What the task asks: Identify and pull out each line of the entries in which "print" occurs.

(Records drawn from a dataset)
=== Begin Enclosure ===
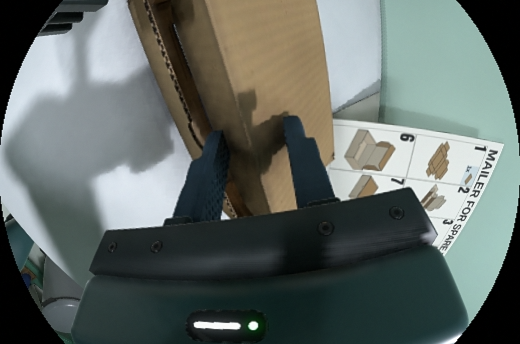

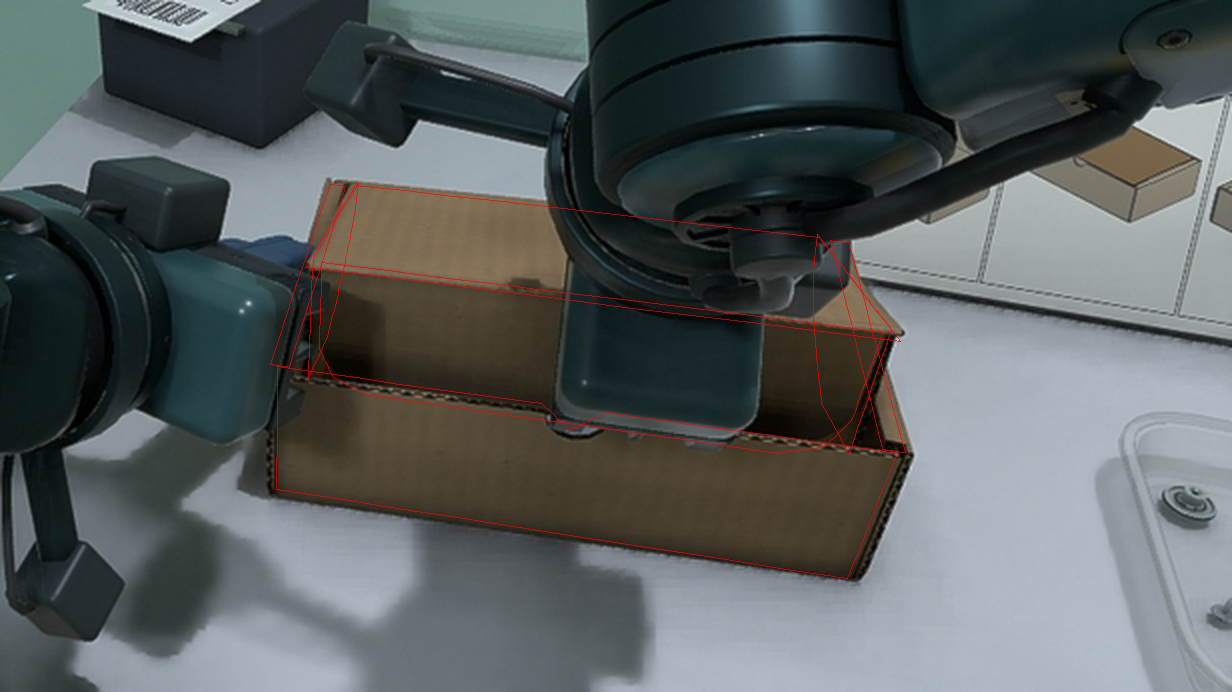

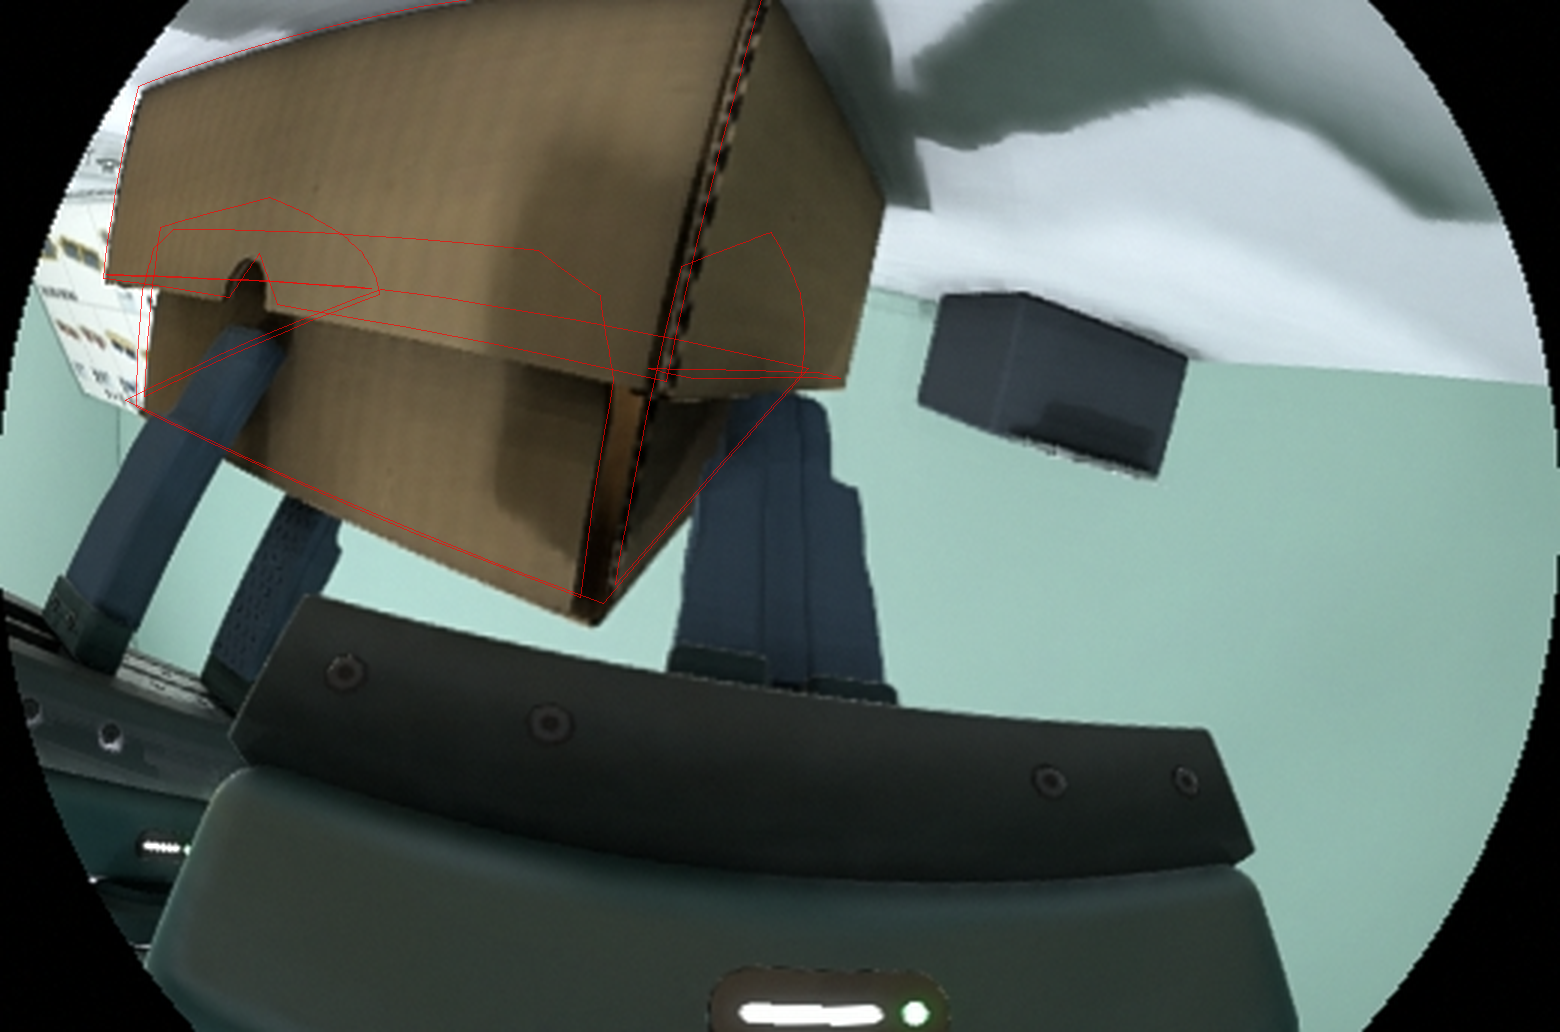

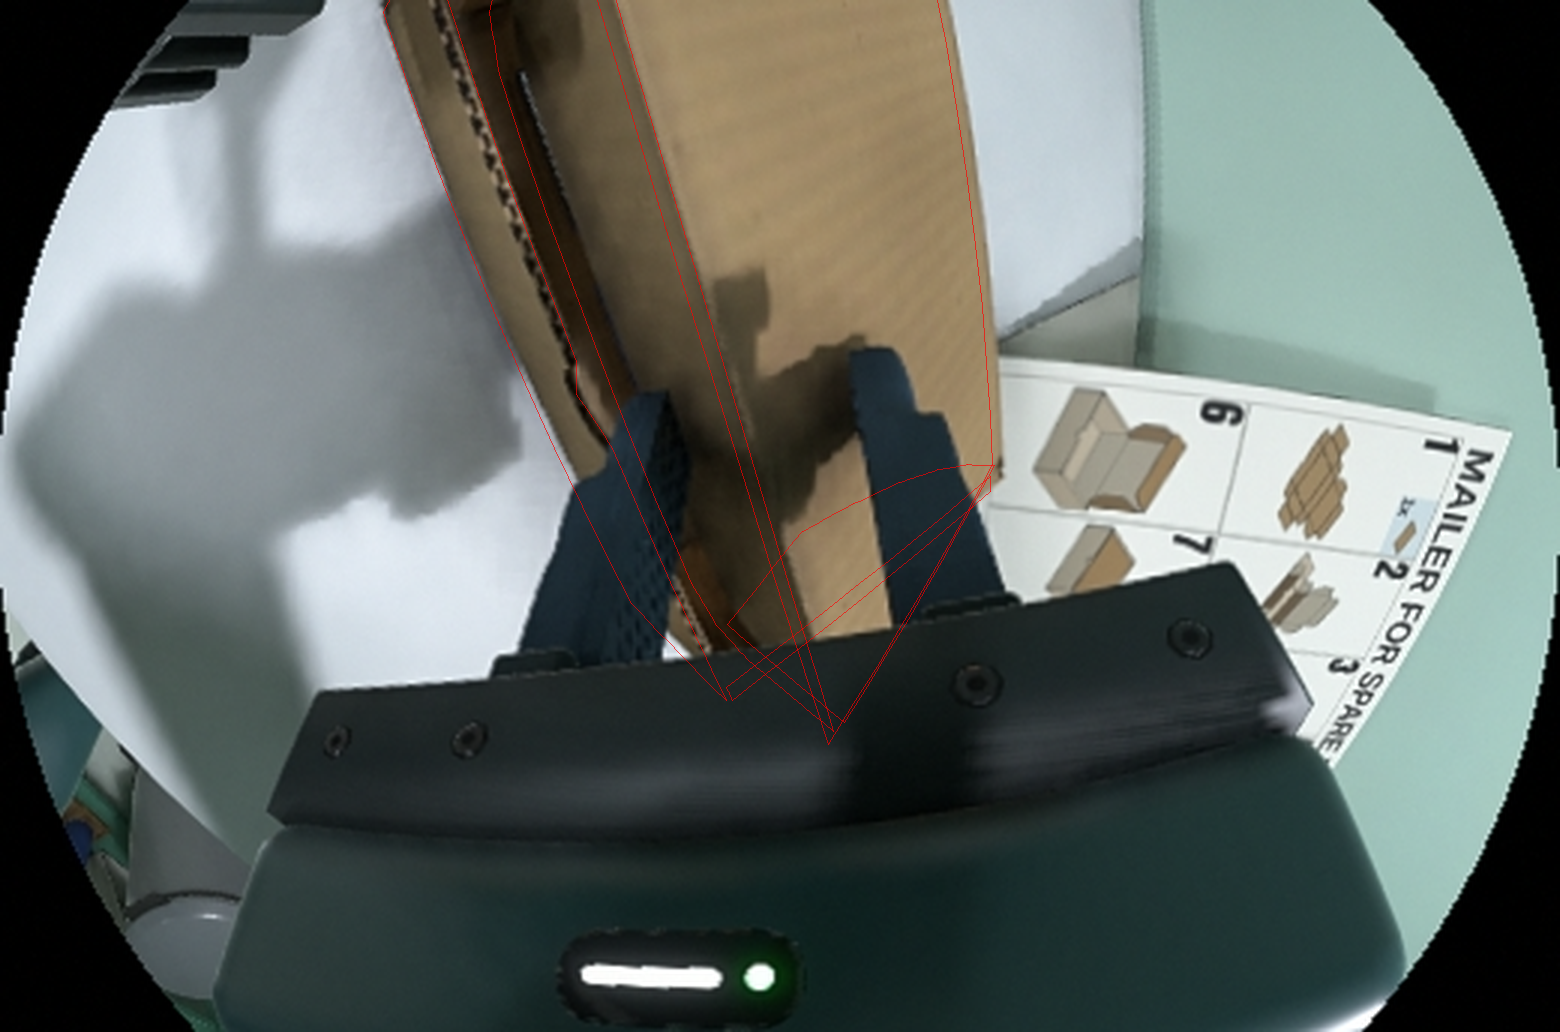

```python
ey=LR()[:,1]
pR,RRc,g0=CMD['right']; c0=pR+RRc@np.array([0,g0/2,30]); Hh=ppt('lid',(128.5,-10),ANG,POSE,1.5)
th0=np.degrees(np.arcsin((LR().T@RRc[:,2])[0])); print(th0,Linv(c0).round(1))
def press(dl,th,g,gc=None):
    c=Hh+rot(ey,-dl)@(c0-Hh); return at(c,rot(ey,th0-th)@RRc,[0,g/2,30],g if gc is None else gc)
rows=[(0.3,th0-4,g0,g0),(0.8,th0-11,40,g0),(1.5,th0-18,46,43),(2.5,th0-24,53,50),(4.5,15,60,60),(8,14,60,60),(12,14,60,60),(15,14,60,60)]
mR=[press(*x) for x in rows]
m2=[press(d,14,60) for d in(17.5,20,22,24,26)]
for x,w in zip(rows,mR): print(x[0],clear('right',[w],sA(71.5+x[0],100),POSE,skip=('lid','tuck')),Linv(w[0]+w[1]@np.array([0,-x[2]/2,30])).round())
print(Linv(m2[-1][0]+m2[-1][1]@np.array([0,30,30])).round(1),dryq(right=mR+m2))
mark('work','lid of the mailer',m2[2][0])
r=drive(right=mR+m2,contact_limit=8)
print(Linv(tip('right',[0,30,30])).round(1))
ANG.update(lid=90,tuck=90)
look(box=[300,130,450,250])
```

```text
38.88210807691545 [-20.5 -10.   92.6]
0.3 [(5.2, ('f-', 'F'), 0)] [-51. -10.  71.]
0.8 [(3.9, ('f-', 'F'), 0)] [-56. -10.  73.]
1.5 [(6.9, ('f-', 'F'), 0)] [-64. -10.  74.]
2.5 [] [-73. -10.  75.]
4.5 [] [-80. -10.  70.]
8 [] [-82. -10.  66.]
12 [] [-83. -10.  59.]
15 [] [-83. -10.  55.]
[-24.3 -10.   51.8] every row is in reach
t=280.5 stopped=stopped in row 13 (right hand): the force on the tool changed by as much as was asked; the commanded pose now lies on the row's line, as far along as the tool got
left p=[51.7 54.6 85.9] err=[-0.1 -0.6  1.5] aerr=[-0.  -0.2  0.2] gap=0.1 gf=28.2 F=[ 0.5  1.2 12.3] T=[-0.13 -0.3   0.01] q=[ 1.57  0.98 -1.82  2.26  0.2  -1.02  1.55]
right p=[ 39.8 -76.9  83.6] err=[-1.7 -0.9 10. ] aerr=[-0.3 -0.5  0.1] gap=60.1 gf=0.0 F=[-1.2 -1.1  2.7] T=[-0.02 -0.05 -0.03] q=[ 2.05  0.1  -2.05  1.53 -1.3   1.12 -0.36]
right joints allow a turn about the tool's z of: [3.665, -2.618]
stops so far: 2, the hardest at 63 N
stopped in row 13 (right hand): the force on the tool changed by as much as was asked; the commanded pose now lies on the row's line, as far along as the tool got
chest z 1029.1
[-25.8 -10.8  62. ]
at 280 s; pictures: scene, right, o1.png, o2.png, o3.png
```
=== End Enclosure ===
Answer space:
th0=np.degrees(np.arcsin((LR().T@RRc[:,2])[0])); print(th0,Linv(c0).round(1))
for x,w in zip(rows,mR): print(x[0],clear('right',[w],sA(71.5+x[0],100),POSE,skip=('lid','tuck')),Linv(w[0]+w[1]@np.array([0,-x[2]/2,30])).round())
print(Linv(m2[-1][0]+m2[-1][1]@np.array([0,30,30])).round(1),dryq(right=mR+m2))
print(Linv(tip('right',[0,30,30])).round(1))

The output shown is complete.